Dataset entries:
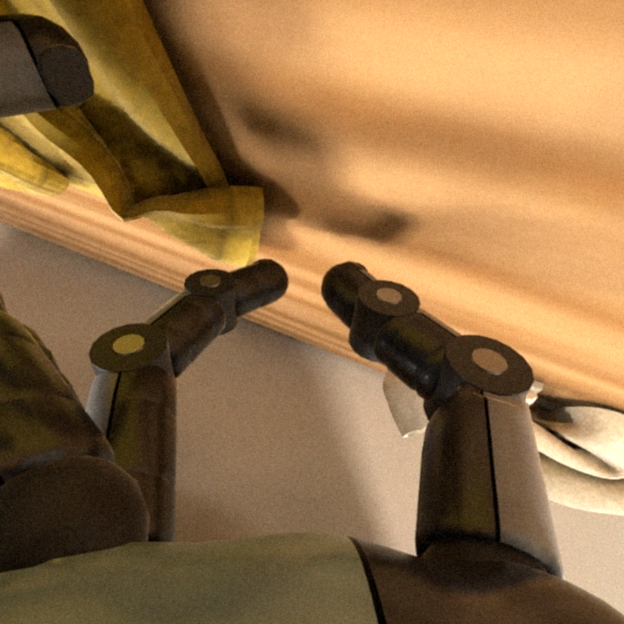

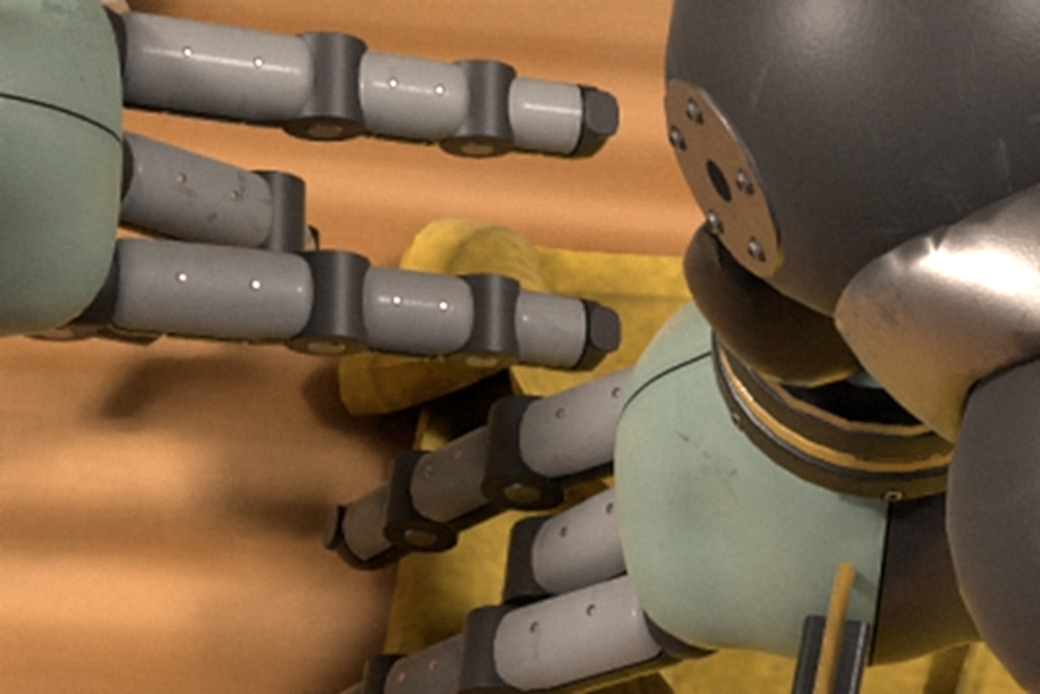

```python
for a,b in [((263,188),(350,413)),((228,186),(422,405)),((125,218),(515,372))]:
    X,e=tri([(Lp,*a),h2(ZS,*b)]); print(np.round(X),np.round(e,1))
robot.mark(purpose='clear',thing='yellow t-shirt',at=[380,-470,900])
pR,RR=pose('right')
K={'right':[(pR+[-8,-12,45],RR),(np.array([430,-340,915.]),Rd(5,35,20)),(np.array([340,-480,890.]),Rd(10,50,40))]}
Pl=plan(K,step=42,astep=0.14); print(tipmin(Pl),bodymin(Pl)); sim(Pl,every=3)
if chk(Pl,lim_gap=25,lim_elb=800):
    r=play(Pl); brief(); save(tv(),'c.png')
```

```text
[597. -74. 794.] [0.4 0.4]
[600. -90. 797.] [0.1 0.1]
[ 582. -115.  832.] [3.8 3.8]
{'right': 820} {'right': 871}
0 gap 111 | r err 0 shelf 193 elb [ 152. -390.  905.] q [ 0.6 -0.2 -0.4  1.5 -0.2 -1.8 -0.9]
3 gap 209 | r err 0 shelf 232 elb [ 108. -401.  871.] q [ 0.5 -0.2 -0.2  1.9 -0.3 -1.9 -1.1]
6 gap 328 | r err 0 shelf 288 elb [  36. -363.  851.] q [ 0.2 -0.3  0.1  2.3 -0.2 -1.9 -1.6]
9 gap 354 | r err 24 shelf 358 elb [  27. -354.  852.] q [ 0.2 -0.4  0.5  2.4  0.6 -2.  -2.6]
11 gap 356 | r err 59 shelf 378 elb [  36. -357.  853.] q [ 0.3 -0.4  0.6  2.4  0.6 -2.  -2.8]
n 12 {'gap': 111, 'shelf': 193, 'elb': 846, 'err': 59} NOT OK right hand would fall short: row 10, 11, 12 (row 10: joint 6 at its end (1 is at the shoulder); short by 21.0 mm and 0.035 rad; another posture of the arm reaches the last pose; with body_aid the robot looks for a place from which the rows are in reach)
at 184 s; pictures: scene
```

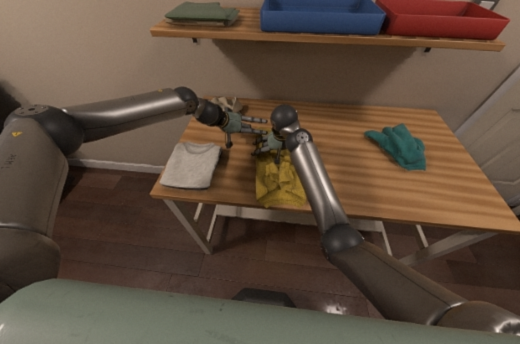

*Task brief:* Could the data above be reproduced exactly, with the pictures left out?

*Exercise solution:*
```python
for a,b in [((263,188),(350,413)),((228,186),(422,405)),((125,218),(515,372))]:
    X,e=tri([(Lp,*a),h2(ZS,*b)]); print(np.round(X),np.round(e,1))
robot.mark(purpose='clear',thing='yellow t-shirt',at=[380,-470,900])
pR,RR=pose('right')
K={'right':[(pR+[-8,-12,45],RR),(np.array([430,-340,915.]),Rd(5,35,20)),(np.array([340,-480,890.]),Rd(10,50,40))]}
Pl=plan(K,step=42,astep=0.14); print(tipmin(Pl),bodymin(Pl)); sim(Pl,every=3)
if chk(Pl,lim_gap=25,lim_elb=800):
    r=play(Pl); brief(); save(tv(),'c.png')
```

```text
[597. -74. 794.] [0.4 0.4]
[600. -90. 797.] [0.1 0.1]
[ 582. -115.  832.] [3.8 3.8]
{'right': 820} {'right': 871}
0 gap 111 | r err 0 shelf 193 elb [ 152. -390.  905.] q [ 0.6 -0.2 -0.4  1.5 -0.2 -1.8 -0.9]
3 gap 209 | r err 0 shelf 232 elb [ 108. -401.  871.] q [ 0.5 -0.2 -0.2  1.9 -0.3 -1.9 -1.1]
6 gap 328 | r err 0 shelf 288 elb [  36. -363.  851.] q [ 0.2 -0.3  0.1  2.3 -0.2 -1.9 -1.6]
9 gap 354 | r err 24 shelf 358 elb [  27. -354.  852.] q [ 0.2 -0.4  0.5  2.4  0.6 -2.  -2.6]
11 gap 356 | r err 59 shelf 378 elb [  36. -357.  853.] q [ 0.3 -0.4  0.6  2.4  0.6 -2.  -2.8]
n 12 {'gap': 111, 'shelf': 193, 'elb': 846, 'err': 59} NOT OK right hand would fall short: row 10, 11, 12 (row 10: joint 6 at its end (1 is at the shoulder); short by 21.0 mm and 0.035 rad; another posture of the arm reaches the last pose; with body_aid the robot looks for a place from which the rows are in reach)
at 184 s; pictures: scene
```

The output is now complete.